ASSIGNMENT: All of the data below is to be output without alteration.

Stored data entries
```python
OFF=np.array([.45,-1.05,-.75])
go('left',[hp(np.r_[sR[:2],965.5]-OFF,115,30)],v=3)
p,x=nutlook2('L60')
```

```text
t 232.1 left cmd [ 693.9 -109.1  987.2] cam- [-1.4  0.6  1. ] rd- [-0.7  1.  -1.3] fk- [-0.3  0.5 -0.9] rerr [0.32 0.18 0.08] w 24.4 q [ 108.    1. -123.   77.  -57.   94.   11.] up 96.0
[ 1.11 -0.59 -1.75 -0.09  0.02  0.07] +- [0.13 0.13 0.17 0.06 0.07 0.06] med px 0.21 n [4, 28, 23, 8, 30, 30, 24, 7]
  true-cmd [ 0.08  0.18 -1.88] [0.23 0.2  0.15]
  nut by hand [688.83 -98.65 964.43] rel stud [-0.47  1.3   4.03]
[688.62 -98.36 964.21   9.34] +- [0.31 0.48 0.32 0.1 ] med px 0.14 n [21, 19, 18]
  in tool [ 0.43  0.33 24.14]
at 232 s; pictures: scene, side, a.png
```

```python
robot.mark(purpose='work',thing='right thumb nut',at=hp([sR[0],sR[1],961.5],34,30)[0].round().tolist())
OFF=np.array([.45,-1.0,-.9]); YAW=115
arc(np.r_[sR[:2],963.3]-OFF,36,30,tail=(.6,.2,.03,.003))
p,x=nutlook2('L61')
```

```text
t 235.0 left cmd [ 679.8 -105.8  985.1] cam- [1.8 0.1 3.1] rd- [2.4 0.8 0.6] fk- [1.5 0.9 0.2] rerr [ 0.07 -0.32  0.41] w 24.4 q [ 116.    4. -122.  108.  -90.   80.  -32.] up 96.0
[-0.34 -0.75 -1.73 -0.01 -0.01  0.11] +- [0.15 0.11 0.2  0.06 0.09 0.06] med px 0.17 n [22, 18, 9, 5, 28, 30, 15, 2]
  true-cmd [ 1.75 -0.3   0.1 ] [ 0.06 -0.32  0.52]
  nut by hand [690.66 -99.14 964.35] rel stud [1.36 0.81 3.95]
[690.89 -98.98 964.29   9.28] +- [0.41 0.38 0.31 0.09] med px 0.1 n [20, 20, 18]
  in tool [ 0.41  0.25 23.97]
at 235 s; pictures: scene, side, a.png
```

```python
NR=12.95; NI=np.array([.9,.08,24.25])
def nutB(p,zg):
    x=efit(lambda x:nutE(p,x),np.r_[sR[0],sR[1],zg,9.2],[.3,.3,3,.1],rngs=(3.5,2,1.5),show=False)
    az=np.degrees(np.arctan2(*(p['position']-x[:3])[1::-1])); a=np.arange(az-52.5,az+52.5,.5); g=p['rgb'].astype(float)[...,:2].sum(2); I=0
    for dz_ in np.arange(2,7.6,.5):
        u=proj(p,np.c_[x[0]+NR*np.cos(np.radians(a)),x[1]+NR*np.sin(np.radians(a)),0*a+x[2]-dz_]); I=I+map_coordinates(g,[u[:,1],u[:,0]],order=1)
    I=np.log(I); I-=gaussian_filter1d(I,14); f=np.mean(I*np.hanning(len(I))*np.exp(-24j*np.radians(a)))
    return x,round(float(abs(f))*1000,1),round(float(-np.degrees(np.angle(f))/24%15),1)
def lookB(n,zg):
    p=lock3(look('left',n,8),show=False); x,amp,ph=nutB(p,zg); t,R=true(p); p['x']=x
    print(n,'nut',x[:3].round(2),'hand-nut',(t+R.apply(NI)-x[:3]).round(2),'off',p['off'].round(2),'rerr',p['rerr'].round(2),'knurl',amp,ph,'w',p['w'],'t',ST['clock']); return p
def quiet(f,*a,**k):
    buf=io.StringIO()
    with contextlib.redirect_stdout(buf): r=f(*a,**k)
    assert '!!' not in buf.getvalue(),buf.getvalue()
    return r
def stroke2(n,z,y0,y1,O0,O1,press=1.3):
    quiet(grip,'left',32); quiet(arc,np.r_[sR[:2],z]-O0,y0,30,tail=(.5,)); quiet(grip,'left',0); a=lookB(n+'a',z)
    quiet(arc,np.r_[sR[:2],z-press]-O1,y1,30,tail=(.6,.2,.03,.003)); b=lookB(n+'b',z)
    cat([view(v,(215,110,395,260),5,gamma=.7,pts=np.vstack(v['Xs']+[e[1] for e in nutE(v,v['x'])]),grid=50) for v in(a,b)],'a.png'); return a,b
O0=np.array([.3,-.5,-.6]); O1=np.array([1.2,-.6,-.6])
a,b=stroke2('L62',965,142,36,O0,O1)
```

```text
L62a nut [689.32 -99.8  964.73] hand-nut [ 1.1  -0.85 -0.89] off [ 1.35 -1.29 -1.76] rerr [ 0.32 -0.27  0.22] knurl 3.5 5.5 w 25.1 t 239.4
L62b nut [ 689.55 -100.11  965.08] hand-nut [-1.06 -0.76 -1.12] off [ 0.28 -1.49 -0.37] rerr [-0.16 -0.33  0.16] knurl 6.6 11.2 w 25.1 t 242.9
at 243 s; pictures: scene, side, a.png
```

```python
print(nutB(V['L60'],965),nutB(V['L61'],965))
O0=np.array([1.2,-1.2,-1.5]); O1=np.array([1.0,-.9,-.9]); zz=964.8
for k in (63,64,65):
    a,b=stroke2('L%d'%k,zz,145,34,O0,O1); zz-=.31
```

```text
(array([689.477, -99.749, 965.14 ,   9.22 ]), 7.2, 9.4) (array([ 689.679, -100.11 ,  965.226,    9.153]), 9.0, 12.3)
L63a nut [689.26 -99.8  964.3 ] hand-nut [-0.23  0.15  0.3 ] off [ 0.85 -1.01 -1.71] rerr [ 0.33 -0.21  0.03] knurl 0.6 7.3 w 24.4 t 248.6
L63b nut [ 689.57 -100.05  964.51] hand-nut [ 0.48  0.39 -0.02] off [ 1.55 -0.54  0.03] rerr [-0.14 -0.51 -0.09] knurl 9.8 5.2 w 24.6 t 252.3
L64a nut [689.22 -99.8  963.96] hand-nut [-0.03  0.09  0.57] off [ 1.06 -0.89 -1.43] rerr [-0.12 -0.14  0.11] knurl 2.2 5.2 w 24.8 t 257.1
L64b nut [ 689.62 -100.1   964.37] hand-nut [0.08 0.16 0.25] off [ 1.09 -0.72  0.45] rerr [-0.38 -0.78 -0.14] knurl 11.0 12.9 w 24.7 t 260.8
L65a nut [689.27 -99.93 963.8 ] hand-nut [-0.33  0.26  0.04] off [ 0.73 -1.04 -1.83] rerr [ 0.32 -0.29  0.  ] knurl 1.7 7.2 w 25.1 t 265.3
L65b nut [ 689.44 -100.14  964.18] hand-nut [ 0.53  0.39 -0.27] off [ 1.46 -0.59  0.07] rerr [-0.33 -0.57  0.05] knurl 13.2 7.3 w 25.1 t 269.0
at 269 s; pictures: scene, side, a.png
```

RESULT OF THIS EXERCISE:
```python
OFF=np.array([.45,-1.05,-.75])
go('left',[hp(np.r_[sR[:2],965.5]-OFF,115,30)],v=3)
p,x=nutlook2('L60')
```

```text
t 232.1 left cmd [ 693.9 -109.1  987.2] cam- [-1.4  0.6  1. ] rd- [-0.7  1.  -1.3] fk- [-0.3  0.5 -0.9] rerr [0.32 0.18 0.08] w 24.4 q [ 108.    1. -123.   77.  -57.   94.   11.] up 96.0
[ 1.11 -0.59 -1.75 -0.09  0.02  0.07] +- [0.13 0.13 0.17 0.06 0.07 0.06] med px 0.21 n [4, 28, 23, 8, 30, 30, 24, 7]
  true-cmd [ 0.08  0.18 -1.88] [0.23 0.2  0.15]
  nut by hand [688.83 -98.65 964.43] rel stud [-0.47  1.3   4.03]
[688.62 -98.36 964.21   9.34] +- [0.31 0.48 0.32 0.1 ] med px 0.14 n [21, 19, 18]
  in tool [ 0.43  0.33 24.14]
at 232 s; pictures: scene, side, a.png
```

```python
robot.mark(purpose='work',thing='right thumb nut',at=hp([sR[0],sR[1],961.5],34,30)[0].round().tolist())
OFF=np.array([.45,-1.0,-.9]); YAW=115
arc(np.r_[sR[:2],963.3]-OFF,36,30,tail=(.6,.2,.03,.003))
p,x=nutlook2('L61')
```

```text
t 235.0 left cmd [ 679.8 -105.8  985.1] cam- [1.8 0.1 3.1] rd- [2.4 0.8 0.6] fk- [1.5 0.9 0.2] rerr [ 0.07 -0.32  0.41] w 24.4 q [ 116.    4. -122.  108.  -90.   80.  -32.] up 96.0
[-0.34 -0.75 -1.73 -0.01 -0.01  0.11] +- [0.15 0.11 0.2  0.06 0.09 0.06] med px 0.17 n [22, 18, 9, 5, 28, 30, 15, 2]
  true-cmd [ 1.75 -0.3   0.1 ] [ 0.06 -0.32  0.52]
  nut by hand [690.66 -99.14 964.35] rel stud [1.36 0.81 3.95]
[690.89 -98.98 964.29   9.28] +- [0.41 0.38 0.31 0.09] med px 0.1 n [20, 20, 18]
  in tool [ 0.41  0.25 23.97]
at 235 s; pictures: scene, side, a.png
```

```python
NR=12.95; NI=np.array([.9,.08,24.25])
def nutB(p,zg):
    x=efit(lambda x:nutE(p,x),np.r_[sR[0],sR[1],zg,9.2],[.3,.3,3,.1],rngs=(3.5,2,1.5),show=False)
    az=np.degrees(np.arctan2(*(p['position']-x[:3])[1::-1])); a=np.arange(az-52.5,az+52.5,.5); g=p['rgb'].astype(float)[...,:2].sum(2); I=0
    for dz_ in np.arange(2,7.6,.5):
        u=proj(p,np.c_[x[0]+NR*np.cos(np.radians(a)),x[1]+NR*np.sin(np.radians(a)),0*a+x[2]-dz_]); I=I+map_coordinates(g,[u[:,1],u[:,0]],order=1)
    I=np.log(I); I-=gaussian_filter1d(I,14); f=np.mean(I*np.hanning(len(I))*np.exp(-24j*np.radians(a)))
    return x,round(float(abs(f))*1000,1),round(float(-np.degrees(np.angle(f))/24%15),1)
def lookB(n,zg):
    p=lock3(look('left',n,8),show=False); x,amp,ph=nutB(p,zg); t,R=true(p); p['x']=x
    print(n,'nut',x[:3].round(2),'hand-nut',(t+R.apply(NI)-x[:3]).round(2),'off',p['off'].round(2),'rerr',p['rerr'].round(2),'knurl',amp,ph,'w',p['w'],'t',ST['clock']); return p
def quiet(f,*a,**k):
    buf=io.StringIO()
    with contextlib.redirect_stdout(buf): r=f(*a,**k)
    assert '!!' not in buf.getvalue(),buf.getvalue()
    return r
def stroke2(n,z,y0,y1,O0,O1,press=1.3):
    quiet(grip,'left',32); quiet(arc,np.r_[sR[:2],z]-O0,y0,30,tail=(.5,)); quiet(grip,'left',0); a=lookB(n+'a',z)
    quiet(arc,np.r_[sR[:2],z-press]-O1,y1,30,tail=(.6,.2,.03,.003)); b=lookB(n+'b',z)
    cat([view(v,(215,110,395,260),5,gamma=.7,pts=np.vstack(v['Xs']+[e[1] for e in nutE(v,v['x'])]),grid=50) for v in(a,b)],'a.png'); return a,b
O0=np.array([.3,-.5,-.6]); O1=np.array([1.2,-.6,-.6])
a,b=stroke2('L62',965,142,36,O0,O1)
```

```text
L62a nut [689.32 -99.8  964.73] hand-nut [ 1.1  -0.85 -0.89] off [ 1.35 -1.29 -1.76] rerr [ 0.32 -0.27  0.22] knurl 3.5 5.5 w 25.1 t 239.4
L62b nut [ 689.55 -100.11  965.08] hand-nut [-1.06 -0.76 -1.12] off [ 0.28 -1.49 -0.37] rerr [-0.16 -0.33  0.16] knurl 6.6 11.2 w 25.1 t 242.9
at 243 s; pictures: scene, side, a.png
```

```python
print(nutB(V['L60'],965),nutB(V['L61'],965))
O0=np.array([1.2,-1.2,-1.5]); O1=np.array([1.0,-.9,-.9]); zz=964.8
for k in (63,64,65):
    a,b=stroke2('L%d'%k,zz,145,34,O0,O1); zz-=.31
```

```text
(array([689.477, -99.749, 965.14 ,   9.22 ]), 7.2, 9.4) (array([ 689.679, -100.11 ,  965.226,    9.153]), 9.0, 12.3)
L63a nut [689.26 -99.8  964.3 ] hand-nut [-0.23  0.15  0.3 ] off [ 0.85 -1.01 -1.71] rerr [ 0.33 -0.21  0.03] knurl 0.6 7.3 w 24.4 t 248.6
L63b nut [ 689.57 -100.05  964.51] hand-nut [ 0.48  0.39 -0.02] off [ 1.55 -0.54  0.03] rerr [-0.14 -0.51 -0.09] knurl 9.8 5.2 w 24.6 t 252.3
L64a nut [689.22 -99.8  963.96] hand-nut [-0.03  0.09  0.57] off [ 1.06 -0.89 -1.43] rerr [-0.12 -0.14  0.11] knurl 2.2 5.2 w 24.8 t 257.1
L64b nut [ 689.62 -100.1   964.37] hand-nut [0.08 0.16 0.25] off [ 1.09 -0.72  0.45] rerr [-0.38 -0.78 -0.14] knurl 11.0 12.9 w 24.7 t 260.8
L65a nut [689.27 -99.93 963.8 ] hand-nut [-0.33  0.26  0.04] off [ 0.73 -1.04 -1.83] rerr [ 0.32 -0.29  0.  ] knurl 1.7 7.2 w 25.1 t 265.3
L65b nut [ 689.44 -100.14  964.18] hand-nut [ 0.53  0.39 -0.27] off [ 1.46 -0.59  0.07] rerr [-0.33 -0.57  0.05] knurl 13.2 7.3 w 25.1 t 269.0
at 269 s; pictures: scene, side, a.png
```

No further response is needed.